The book world's ruling class, considering itself in general too smart for cult fiction, recognises the existence of only one humourous fantasist at a time. Douglas Adams received the nod in the early 1980s, and it is currently permissible to find Terry Pratchett mildly amusing, provided one is careful to despise his readers. Robert Rankin, author of 17 deeply strange novels, has yet to receive his Backstage Pass; of course, having his own fan club, members of which are entitled to "a coveted Sproutlore badge", probably doesn't help.

Rankin is, frankly, an art-school weirdo. His books are not affectionate pastiches or clever exercises in genre-bending. To read two or three Rankins is to become convinced that he doesn't write like this because he is methodically exploiting a niche in the market; he writes like this because the tablets aren't working.

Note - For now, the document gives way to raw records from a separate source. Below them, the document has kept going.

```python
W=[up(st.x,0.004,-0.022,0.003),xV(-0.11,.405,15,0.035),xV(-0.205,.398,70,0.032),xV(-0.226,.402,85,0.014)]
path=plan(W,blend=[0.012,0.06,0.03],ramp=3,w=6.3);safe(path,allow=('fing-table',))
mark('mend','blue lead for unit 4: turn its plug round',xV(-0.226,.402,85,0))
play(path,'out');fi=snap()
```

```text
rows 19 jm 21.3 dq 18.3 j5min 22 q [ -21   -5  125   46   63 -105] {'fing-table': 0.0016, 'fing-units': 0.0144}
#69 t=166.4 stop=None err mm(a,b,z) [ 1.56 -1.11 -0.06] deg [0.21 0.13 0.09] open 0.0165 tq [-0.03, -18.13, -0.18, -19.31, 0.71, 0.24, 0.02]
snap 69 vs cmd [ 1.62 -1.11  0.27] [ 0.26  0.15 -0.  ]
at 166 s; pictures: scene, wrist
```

His plots, such as they are, do not submit gracefully to precis. They usually concern reluctant heroes saving the world from the forces of evil. In Voodoo Handbag, easily his best-written work to date, the evil is supplied by Necrosoft, a monopolistic computer company.

But nobody reads Rankin for the plot. We read him for his exuberant salmagundi of old jokes, myths urban and otherwise, catchphrases, liberatingly crazy ideas, running gags, recurring characters and locations, unreliable autobiographical anecdotes, and not forgetting the now legendary "load of old toot".

He wears his influences on his sleeve: Forteanism, absurdism, conspiracy theory, Spike Milligan and Flann O'Brien, and the entire span of pop, pulp and pub culture. His books are constructed rather like poems or song lyrics, strong on rhythm, echo, cadence and cascade (oh no, wait a minute - that's an old King Crimson track).

His approach is picaresque, yet curiously driven. He's capable of lacing his fun with genuinely chilling episodes and insights. As with any great humorist, you can never be entirely sure which bits he himself thinks are funny and which he thinks are frightening.

The juxtaposition of the mundane and the fantastic in Rankin's universe is subtle and skilful. Everything and everyone he creates is skew-whiff; he is happy to employ a cliche but only after he's duffed it up a bit. His principal characters are ostensibly everyman types, who juggle the demanding role of rescuing humanity with their other priorities: winning darts tournaments and tending allotments. But in Rankin, as in life, ordinariness is invariably illusory.

He is an author best read in large doses. His impressively individual style means that he becomes funnier the more you read him. Rankin is so loved by his audience because, even more than Pratchett, he writes as one of us - a reader, a fan; the self-styled "teller of tall tales", unimpressed by conventional hierarchies of significance and triviality, at his happiest tipsy in the snug, sharing a pocketful of weird odds and sods with a bunch of like-minded eclectics.